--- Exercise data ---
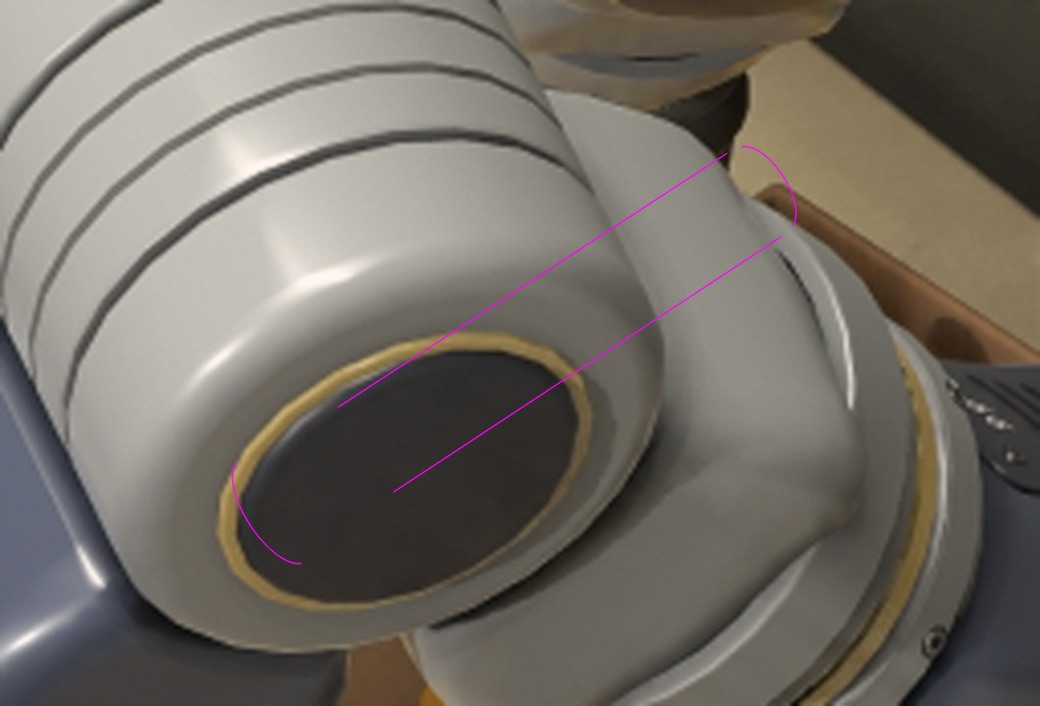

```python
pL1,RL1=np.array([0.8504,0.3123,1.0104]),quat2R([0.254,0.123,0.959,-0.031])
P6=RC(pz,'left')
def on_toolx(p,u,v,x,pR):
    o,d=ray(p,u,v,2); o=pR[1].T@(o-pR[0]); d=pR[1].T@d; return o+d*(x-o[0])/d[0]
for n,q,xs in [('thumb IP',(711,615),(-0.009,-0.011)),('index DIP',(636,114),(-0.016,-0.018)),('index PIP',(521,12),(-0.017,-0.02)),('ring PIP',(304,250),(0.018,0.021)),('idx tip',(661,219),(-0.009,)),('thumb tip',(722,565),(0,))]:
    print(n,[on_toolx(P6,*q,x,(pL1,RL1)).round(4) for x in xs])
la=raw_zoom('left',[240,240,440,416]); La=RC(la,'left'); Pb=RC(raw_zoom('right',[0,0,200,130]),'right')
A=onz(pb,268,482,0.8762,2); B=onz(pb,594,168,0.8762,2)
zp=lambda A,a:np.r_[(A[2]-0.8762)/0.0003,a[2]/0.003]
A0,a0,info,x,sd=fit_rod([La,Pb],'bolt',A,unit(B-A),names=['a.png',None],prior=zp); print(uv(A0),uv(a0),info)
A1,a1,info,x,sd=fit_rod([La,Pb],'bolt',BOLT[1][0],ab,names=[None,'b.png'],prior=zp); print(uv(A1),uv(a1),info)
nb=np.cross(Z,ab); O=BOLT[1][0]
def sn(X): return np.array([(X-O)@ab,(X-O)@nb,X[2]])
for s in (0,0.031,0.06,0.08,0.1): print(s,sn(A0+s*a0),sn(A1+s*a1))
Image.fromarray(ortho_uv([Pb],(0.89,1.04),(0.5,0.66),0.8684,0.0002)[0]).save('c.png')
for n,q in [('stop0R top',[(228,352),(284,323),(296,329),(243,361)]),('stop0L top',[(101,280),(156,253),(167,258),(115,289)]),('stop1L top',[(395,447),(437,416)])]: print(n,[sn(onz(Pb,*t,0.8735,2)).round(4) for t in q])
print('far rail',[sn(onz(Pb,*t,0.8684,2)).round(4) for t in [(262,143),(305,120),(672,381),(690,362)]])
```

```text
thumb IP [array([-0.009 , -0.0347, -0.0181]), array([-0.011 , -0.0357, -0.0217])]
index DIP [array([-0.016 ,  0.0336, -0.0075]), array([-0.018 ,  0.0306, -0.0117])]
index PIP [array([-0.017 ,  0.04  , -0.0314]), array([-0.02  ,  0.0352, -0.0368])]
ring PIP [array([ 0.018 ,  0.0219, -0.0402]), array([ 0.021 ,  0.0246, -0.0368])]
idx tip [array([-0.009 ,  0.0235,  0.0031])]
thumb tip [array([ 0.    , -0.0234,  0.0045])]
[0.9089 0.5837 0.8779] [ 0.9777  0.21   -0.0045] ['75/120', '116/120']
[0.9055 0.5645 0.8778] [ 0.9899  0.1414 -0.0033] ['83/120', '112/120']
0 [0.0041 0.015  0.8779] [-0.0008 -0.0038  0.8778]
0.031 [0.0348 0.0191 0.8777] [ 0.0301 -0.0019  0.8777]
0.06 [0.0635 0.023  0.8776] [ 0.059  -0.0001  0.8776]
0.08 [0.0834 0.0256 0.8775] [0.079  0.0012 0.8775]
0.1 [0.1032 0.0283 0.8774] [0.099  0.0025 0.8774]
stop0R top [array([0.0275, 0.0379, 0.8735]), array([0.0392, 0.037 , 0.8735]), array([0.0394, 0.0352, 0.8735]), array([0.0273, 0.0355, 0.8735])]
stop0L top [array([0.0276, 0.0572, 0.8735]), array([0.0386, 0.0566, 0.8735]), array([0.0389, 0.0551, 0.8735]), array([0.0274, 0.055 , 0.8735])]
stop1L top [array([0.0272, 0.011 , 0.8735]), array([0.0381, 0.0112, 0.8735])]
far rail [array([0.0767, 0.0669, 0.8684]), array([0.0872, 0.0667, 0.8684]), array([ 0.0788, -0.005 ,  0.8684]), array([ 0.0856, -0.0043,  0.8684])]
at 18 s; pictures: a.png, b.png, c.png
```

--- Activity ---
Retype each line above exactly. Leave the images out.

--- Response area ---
```python
pL1,RL1=np.array([0.8504,0.3123,1.0104]),quat2R([0.254,0.123,0.959,-0.031])
P6=RC(pz,'left')
def on_toolx(p,u,v,x,pR):
    o,d=ray(p,u,v,2); o=pR[1].T@(o-pR[0]); d=pR[1].T@d; return o+d*(x-o[0])/d[0]
for n,q,xs in [('thumb IP',(711,615),(-0.009,-0.011)),('index DIP',(636,114),(-0.016,-0.018)),('index PIP',(521,12),(-0.017,-0.02)),('ring PIP',(304,250),(0.018,0.021)),('idx tip',(661,219),(-0.009,)),('thumb tip',(722,565),(0,))]:
    print(n,[on_toolx(P6,*q,x,(pL1,RL1)).round(4) for x in xs])
la=raw_zoom('left',[240,240,440,416]); La=RC(la,'left'); Pb=RC(raw_zoom('right',[0,0,200,130]),'right')
A=onz(pb,268,482,0.8762,2); B=onz(pb,594,168,0.8762,2)
zp=lambda A,a:np.r_[(A[2]-0.8762)/0.0003,a[2]/0.003]
A0,a0,info,x,sd=fit_rod([La,Pb],'bolt',A,unit(B-A),names=['a.png',None],prior=zp); print(uv(A0),uv(a0),info)
A1,a1,info,x,sd=fit_rod([La,Pb],'bolt',BOLT[1][0],ab,names=[None,'b.png'],prior=zp); print(uv(A1),uv(a1),info)
nb=np.cross(Z,ab); O=BOLT[1][0]
def sn(X): return np.array([(X-O)@ab,(X-O)@nb,X[2]])
for s in (0,0.031,0.06,0.08,0.1): print(s,sn(A0+s*a0),sn(A1+s*a1))
Image.fromarray(ortho_uv([Pb],(0.89,1.04),(0.5,0.66),0.8684,0.0002)[0]).save('c.png')
for n,q in [('stop0R top',[(228,352),(284,323),(296,329),(243,361)]),('stop0L top',[(101,280),(156,253),(167,258),(115,289)]),('stop1L top',[(395,447),(437,416)])]: print(n,[sn(onz(Pb,*t,0.8735,2)).round(4) for t in q])
print('far rail',[sn(onz(Pb,*t,0.8684,2)).round(4) for t in [(262,143),(305,120),(672,381),(690,362)]])
```

```text
thumb IP [array([-0.009 , -0.0347, -0.0181]), array([-0.011 , -0.0357, -0.0217])]
index DIP [array([-0.016 ,  0.0336, -0.0075]), array([-0.018 ,  0.0306, -0.0117])]
index PIP [array([-0.017 ,  0.04  , -0.0314]), array([-0.02  ,  0.0352, -0.0368])]
ring PIP [array([ 0.018 ,  0.0219, -0.0402]), array([ 0.021 ,  0.0246, -0.0368])]
idx tip [array([-0.009 ,  0.0235,  0.0031])]
thumb tip [array([ 0.    , -0.0234,  0.0045])]
[0.9089 0.5837 0.8779] [ 0.9777  0.21   -0.0045] ['75/120', '116/120']
[0.9055 0.5645 0.8778] [ 0.9899  0.1414 -0.0033] ['83/120', '112/120']
0 [0.0041 0.015  0.8779] [-0.0008 -0.0038  0.8778]
0.031 [0.0348 0.0191 0.8777] [ 0.0301 -0.0019  0.8777]
0.06 [0.0635 0.023  0.8776] [ 0.059  -0.0001  0.8776]
0.08 [0.0834 0.0256 0.8775] [0.079  0.0012 0.8775]
0.1 [0.1032 0.0283 0.8774] [0.099  0.0025 0.8774]
stop0R top [array([0.0275, 0.0379, 0.8735]), array([0.0392, 0.037 , 0.8735]), array([0.0394, 0.0352, 0.8735]), array([0.0273, 0.0355, 0.8735])]
stop0L top [array([0.0276, 0.0572, 0.8735]), array([0.0386, 0.0566, 0.8735]), array([0.0389, 0.0551, 0.8735]), array([0.0274, 0.055 , 0.8735])]
stop1L top [array([0.0272, 0.011 , 0.8735]), array([0.0381, 0.0112, 0.8735])]
far rail [array([0.0767, 0.0669, 0.8684]), array([0.0872, 0.0667, 0.8684]), array([ 0.0788, -0.005 ,  0.8684]), array([ 0.0856, -0.0043,  0.8684])]
at 18 s; pictures: a.png, b.png, c.png
```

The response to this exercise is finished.